相手を思うことよりも、自分の決断を優先してしまう。
自分の嫌いな部分を集めたような人間だと、つくづく実感する。
藤本幸世、漫画『モテキ』の主人公だ。自分はドラマが好きなので、主に森山未來演じる藤本を想像するが、漫画が原作の作品である。
ドラマは何百回も観ているので、ある程度の流れも覚えてしまっているのだが、そういえば映画版で久しく観てないなと思い、先日ネットフリックスで視聴した。
ドラマ版のモテキがテレビで放送していたのが、自分が中学2年生の頃だ。14歳には少し刺激的すぎる内容だったが、面白くて食い入るように観ていた。内容だけじゃなく、選曲も秀逸だった。あれの影響で音楽の趣味が生成されているのは間違いない。
それは映画版も色濃い。作中に星野源の『ばらばら』が流れるのだが、あれで星野源を知り、SAKEROCKを好きになった。岡村靖幸の『カルアミルク』も、ジュディマリの『LOVER SOUL』もそう。久しぶりに観て、それを思い出した。
バナナマンも出てたんだなあって思ったし、スタッフクレジットには川村元気の名前もあった。自分の感性を生成する人たちが集合していた。
長澤まさみも「今」の自分にとっては、好きすぎた。当時は感じられなかった気持ちが今になって芽生えた。最近、好きな芸能人を聞かれたときは必ずChelmicoの鈴木真海子を出しているんだけど、だいたい相手から「長澤まさみみたいだね」と帰ってくる。正直、あまりピンときてなかったんだが、モテキの長澤まさみは完全にまみこだった。

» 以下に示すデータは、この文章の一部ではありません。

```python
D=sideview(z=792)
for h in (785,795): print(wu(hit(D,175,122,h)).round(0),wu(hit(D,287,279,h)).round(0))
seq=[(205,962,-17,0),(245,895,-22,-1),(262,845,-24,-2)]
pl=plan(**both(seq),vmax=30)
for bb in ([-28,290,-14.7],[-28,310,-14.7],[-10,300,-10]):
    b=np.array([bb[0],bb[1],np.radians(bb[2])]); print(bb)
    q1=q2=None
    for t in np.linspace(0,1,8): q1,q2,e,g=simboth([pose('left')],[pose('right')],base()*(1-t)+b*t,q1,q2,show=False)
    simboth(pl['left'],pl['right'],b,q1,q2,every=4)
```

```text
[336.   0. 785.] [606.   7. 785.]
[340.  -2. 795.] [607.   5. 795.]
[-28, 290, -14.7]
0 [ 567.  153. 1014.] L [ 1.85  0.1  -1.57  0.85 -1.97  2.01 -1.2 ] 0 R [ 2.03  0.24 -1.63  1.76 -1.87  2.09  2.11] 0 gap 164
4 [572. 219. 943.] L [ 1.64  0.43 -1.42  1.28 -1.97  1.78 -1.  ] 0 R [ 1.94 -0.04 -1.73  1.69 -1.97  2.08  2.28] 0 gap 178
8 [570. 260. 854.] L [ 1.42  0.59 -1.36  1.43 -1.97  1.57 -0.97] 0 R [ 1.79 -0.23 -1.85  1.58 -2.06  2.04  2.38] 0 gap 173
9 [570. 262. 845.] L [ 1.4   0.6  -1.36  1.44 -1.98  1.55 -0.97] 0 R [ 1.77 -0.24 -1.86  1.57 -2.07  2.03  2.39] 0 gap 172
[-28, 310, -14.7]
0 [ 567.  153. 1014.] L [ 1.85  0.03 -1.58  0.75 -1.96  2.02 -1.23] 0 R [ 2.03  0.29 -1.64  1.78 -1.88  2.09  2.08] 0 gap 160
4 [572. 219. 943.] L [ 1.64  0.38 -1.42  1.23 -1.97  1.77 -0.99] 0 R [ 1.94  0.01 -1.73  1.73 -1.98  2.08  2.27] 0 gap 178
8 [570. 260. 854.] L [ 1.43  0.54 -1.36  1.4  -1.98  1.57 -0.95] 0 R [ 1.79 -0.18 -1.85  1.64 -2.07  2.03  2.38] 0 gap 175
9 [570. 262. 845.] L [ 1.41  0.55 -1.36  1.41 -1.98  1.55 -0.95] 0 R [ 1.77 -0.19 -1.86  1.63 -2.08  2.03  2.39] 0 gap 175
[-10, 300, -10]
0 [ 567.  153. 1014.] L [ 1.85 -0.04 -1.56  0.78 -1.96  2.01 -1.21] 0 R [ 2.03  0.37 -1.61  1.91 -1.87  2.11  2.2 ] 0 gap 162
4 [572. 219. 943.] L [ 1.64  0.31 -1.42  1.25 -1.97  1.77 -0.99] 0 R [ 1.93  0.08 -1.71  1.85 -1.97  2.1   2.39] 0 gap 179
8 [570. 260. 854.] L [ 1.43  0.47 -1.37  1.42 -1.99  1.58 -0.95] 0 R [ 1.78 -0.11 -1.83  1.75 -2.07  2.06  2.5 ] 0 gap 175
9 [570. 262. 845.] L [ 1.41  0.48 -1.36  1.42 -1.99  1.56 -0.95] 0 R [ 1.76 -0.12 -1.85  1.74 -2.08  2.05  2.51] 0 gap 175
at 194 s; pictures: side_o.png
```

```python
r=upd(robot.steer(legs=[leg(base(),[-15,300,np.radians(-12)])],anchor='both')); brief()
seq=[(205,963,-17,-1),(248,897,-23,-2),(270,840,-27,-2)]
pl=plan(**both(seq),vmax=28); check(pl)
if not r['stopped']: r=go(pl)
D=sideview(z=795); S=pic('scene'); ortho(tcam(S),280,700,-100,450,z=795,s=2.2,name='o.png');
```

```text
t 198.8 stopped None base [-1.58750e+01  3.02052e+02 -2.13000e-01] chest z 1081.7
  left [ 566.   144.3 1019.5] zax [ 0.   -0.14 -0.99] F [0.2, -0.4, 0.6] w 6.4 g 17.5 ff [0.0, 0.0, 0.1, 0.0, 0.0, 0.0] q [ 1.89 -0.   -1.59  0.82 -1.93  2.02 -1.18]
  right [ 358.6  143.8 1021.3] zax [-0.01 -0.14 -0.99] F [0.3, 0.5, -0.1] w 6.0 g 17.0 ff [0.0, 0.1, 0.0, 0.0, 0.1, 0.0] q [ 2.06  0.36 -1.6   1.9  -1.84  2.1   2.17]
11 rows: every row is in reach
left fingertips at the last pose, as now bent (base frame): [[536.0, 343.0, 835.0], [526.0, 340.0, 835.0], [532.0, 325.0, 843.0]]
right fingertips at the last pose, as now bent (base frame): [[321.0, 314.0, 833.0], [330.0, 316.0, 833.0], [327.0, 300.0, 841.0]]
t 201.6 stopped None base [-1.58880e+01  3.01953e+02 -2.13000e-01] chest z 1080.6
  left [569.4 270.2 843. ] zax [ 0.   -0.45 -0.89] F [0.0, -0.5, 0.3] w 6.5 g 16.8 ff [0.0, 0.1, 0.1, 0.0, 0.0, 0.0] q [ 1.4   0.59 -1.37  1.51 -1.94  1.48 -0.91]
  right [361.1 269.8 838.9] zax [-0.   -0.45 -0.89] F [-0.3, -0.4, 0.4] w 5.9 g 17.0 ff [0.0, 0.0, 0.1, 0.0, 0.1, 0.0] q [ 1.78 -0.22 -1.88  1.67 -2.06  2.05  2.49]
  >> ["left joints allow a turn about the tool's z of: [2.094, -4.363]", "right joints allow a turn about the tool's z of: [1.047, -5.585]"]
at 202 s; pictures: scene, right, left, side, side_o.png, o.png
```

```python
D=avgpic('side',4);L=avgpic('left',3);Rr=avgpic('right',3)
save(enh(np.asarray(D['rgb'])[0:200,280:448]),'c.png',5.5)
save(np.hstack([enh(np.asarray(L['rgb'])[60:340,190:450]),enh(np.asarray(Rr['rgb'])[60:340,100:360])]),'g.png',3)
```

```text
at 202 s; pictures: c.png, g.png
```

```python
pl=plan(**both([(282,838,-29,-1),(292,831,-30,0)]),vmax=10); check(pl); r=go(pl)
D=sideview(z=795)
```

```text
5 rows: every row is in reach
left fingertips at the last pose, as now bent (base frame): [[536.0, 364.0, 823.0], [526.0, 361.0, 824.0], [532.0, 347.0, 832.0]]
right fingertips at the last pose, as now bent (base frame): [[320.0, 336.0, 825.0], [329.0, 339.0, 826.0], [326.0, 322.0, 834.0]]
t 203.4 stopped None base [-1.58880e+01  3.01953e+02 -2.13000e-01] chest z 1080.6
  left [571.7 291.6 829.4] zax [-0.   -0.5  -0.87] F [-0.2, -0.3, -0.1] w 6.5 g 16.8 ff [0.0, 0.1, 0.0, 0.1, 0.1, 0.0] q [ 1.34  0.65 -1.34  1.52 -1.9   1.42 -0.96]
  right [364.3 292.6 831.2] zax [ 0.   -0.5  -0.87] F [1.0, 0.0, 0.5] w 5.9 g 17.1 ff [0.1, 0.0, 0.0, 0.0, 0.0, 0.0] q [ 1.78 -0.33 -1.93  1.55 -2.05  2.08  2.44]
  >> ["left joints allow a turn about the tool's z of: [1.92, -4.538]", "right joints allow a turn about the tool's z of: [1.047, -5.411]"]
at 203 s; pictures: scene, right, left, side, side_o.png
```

たぶん、いまリメイクするなら、松尾みゆきは鈴木真海子がやっていると思う。
上映された当時と現在では、好みも変わってきているらしい。当時は全然、麻生久美子のほうがいいと思っていた気がする。
と、ここまで愛すべき作品について語ってきたが、結局“こういうところ”なのだ。
自分のストライクゾーンに入ったものには強烈な愛を示す。固すぎる概念の下に生きているため、これは簡単に覆せるものじゃない。
最近の映画の話とかしたいし、話題の作品について語らいたい。流行を素直に受け入れたい。
でも、無理なんだよね。なぜか。
湘南乃風の『純恋歌』に対して、「私、なんでこういう曲苦手なんだろう」ってドラマの満島ひかり演じる中柴いつかは言っていた。藤本と似た者同士として表されている人物だ。
同様に自分も自問自答を繰り返している。なんでこういうのに嫌気がさすんだろう。
過去の友人は、藤本を見てお前みたいだと自分に言ってきた。思わず拒否反応を起こしてしまったが、それは結局、同族嫌悪だったんだ。
この暗闇に光は灯されるのだろうか。